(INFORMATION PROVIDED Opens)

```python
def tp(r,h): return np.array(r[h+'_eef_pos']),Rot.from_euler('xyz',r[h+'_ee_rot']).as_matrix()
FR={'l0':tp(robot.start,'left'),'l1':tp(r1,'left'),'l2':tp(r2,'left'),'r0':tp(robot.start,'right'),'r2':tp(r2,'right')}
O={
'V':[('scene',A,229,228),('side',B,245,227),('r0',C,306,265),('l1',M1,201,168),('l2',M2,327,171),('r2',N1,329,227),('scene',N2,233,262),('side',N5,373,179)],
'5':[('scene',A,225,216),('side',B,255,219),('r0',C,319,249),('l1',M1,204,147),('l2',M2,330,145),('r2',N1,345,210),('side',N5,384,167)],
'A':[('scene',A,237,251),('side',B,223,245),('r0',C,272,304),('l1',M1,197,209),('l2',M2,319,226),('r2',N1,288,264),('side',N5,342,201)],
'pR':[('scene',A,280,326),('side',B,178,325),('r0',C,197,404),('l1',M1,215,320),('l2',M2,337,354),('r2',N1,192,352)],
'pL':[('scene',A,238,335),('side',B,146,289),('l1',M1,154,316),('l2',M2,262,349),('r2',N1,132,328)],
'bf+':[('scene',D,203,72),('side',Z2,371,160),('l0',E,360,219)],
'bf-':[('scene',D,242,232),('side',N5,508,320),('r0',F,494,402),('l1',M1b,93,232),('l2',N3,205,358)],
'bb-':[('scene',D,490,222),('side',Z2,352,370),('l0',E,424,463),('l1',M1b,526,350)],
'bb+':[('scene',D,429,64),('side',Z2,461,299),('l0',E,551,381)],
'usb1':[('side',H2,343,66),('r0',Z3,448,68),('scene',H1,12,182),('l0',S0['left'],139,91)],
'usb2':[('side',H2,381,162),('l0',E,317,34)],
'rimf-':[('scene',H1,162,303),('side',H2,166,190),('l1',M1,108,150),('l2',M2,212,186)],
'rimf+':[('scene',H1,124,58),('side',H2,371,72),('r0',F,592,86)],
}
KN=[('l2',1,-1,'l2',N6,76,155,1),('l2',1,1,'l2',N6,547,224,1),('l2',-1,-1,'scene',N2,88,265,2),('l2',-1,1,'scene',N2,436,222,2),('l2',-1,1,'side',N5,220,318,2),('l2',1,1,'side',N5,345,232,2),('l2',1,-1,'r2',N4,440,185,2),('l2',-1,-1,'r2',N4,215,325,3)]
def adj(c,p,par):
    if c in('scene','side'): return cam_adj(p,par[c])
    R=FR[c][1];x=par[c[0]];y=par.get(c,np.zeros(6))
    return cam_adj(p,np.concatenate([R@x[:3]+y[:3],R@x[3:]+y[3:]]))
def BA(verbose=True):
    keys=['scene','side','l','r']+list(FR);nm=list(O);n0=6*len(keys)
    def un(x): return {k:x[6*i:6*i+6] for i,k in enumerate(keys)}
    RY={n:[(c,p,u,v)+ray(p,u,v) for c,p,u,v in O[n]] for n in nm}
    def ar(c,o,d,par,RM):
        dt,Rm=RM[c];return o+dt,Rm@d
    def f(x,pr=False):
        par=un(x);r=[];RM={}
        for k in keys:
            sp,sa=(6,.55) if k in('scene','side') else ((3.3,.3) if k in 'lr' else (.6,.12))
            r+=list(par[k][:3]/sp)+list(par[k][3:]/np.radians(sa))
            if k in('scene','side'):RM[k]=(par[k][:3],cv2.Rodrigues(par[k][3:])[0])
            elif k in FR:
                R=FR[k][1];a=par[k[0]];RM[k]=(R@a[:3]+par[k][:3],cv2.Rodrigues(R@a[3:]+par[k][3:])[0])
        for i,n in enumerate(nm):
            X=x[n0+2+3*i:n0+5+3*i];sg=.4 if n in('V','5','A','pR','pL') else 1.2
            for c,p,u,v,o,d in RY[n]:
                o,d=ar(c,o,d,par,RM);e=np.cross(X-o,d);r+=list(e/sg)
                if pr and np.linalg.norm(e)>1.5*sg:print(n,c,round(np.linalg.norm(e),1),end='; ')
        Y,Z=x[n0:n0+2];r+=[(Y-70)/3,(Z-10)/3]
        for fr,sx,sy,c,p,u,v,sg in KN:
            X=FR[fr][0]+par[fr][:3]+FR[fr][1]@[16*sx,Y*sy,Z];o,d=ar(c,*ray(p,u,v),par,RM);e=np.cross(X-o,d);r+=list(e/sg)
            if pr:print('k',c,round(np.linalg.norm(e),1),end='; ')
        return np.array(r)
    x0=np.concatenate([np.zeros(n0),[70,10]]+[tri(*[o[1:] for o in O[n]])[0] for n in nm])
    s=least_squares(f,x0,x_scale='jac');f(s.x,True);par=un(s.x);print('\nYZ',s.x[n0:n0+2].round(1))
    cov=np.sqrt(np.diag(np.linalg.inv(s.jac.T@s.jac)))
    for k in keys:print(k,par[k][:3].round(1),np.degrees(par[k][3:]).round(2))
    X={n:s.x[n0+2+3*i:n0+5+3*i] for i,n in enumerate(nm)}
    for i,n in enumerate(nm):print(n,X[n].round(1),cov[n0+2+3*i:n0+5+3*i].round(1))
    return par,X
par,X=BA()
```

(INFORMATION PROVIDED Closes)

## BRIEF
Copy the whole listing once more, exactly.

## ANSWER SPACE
```python
def tp(r,h): return np.array(r[h+'_eef_pos']),Rot.from_euler('xyz',r[h+'_ee_rot']).as_matrix()
FR={'l0':tp(robot.start,'left'),'l1':tp(r1,'left'),'l2':tp(r2,'left'),'r0':tp(robot.start,'right'),'r2':tp(r2,'right')}
O={
'V':[('scene',A,229,228),('side',B,245,227),('r0',C,306,265),('l1',M1,201,168),('l2',M2,327,171),('r2',N1,329,227),('scene',N2,233,262),('side',N5,373,179)],
'5':[('scene',A,225,216),('side',B,255,219),('r0',C,319,249),('l1',M1,204,147),('l2',M2,330,145),('r2',N1,345,210),('side',N5,384,167)],
'A':[('scene',A,237,251),('side',B,223,245),('r0',C,272,304),('l1',M1,197,209),('l2',M2,319,226),('r2',N1,288,264),('side',N5,342,201)],
'pR':[('scene',A,280,326),('side',B,178,325),('r0',C,197,404),('l1',M1,215,320),('l2',M2,337,354),('r2',N1,192,352)],
'pL':[('scene',A,238,335),('side',B,146,289),('l1',M1,154,316),('l2',M2,262,349),('r2',N1,132,328)],
'bf+':[('scene',D,203,72),('side',Z2,371,160),('l0',E,360,219)],
'bf-':[('scene',D,242,232),('side',N5,508,320),('r0',F,494,402),('l1',M1b,93,232),('l2',N3,205,358)],
'bb-':[('scene',D,490,222),('side',Z2,352,370),('l0',E,424,463),('l1',M1b,526,350)],
'bb+':[('scene',D,429,64),('side',Z2,461,299),('l0',E,551,381)],
'usb1':[('side',H2,343,66),('r0',Z3,448,68),('scene',H1,12,182),('l0',S0['left'],139,91)],
'usb2':[('side',H2,381,162),('l0',E,317,34)],
'rimf-':[('scene',H1,162,303),('side',H2,166,190),('l1',M1,108,150),('l2',M2,212,186)],
'rimf+':[('scene',H1,124,58),('side',H2,371,72),('r0',F,592,86)],
}
KN=[('l2',1,-1,'l2',N6,76,155,1),('l2',1,1,'l2',N6,547,224,1),('l2',-1,-1,'scene',N2,88,265,2),('l2',-1,1,'scene',N2,436,222,2),('l2',-1,1,'side',N5,220,318,2),('l2',1,1,'side',N5,345,232,2),('l2',1,-1,'r2',N4,440,185,2),('l2',-1,-1,'r2',N4,215,325,3)]
def adj(c,p,par):
    if c in('scene','side'): return cam_adj(p,par[c])
    R=FR[c][1];x=par[c[0]];y=par.get(c,np.zeros(6))
    return cam_adj(p,np.concatenate([R@x[:3]+y[:3],R@x[3:]+y[3:]]))
def BA(verbose=True):
    keys=['scene','side','l','r']+list(FR);nm=list(O);n0=6*len(keys)
    def un(x): return {k:x[6*i:6*i+6] for i,k in enumerate(keys)}
    RY={n:[(c,p,u,v)+ray(p,u,v) for c,p,u,v in O[n]] for n in nm}
    def ar(c,o,d,par,RM):
        dt,Rm=RM[c];return o+dt,Rm@d
    def f(x,pr=False):
        par=un(x);r=[];RM={}
        for k in keys:
            sp,sa=(6,.55) if k in('scene','side') else ((3.3,.3) if k in 'lr' else (.6,.12))
            r+=list(par[k][:3]/sp)+list(par[k][3:]/np.radians(sa))
            if k in('scene','side'):RM[k]=(par[k][:3],cv2.Rodrigues(par[k][3:])[0])
            elif k in FR:
                R=FR[k][1];a=par[k[0]];RM[k]=(R@a[:3]+par[k][:3],cv2.Rodrigues(R@a[3:]+par[k][3:])[0])
        for i,n in enumerate(nm):
            X=x[n0+2+3*i:n0+5+3*i];sg=.4 if n in('V','5','A','pR','pL') else 1.2
            for c,p,u,v,o,d in RY[n]:
                o,d=ar(c,o,d,par,RM);e=np.cross(X-o,d);r+=list(e/sg)
                if pr and np.linalg.norm(e)>1.5*sg:print(n,c,round(np.linalg.norm(e),1),end='; ')
        Y,Z=x[n0:n0+2];r+=[(Y-70)/3,(Z-10)/3]
        for fr,sx,sy,c,p,u,v,sg in KN:
            X=FR[fr][0]+par[fr][:3]+FR[fr][1]@[16*sx,Y*sy,Z];o,d=ar(c,*ray(p,u,v),par,RM);e=np.cross(X-o,d);r+=list(e/sg)
            if pr:print('k',c,round(np.linalg.norm(e),1),end='; ')
        return np.array(r)
    x0=np.concatenate([np.zeros(n0),[70,10]]+[tri(*[o[1:] for o in O[n]])[0] for n in nm])
    s=least_squares(f,x0,x_scale='jac');f(s.x,True);par=un(s.x);print('\nYZ',s.x[n0:n0+2].round(1))
    cov=np.sqrt(np.diag(np.linalg.inv(s.jac.T@s.jac)))
    for k in keys:print(k,par[k][:3].round(1),np.degrees(par[k][3:]).round(2))
    X={n:s.x[n0+2+3*i:n0+5+3*i] for i,n in enumerate(nm)}
    for i,n in enumerate(nm):print(n,X[n].round(1),cov[n0+2+3*i:n0+5+3*i].round(1))
    return par,X
par,X=BA()
```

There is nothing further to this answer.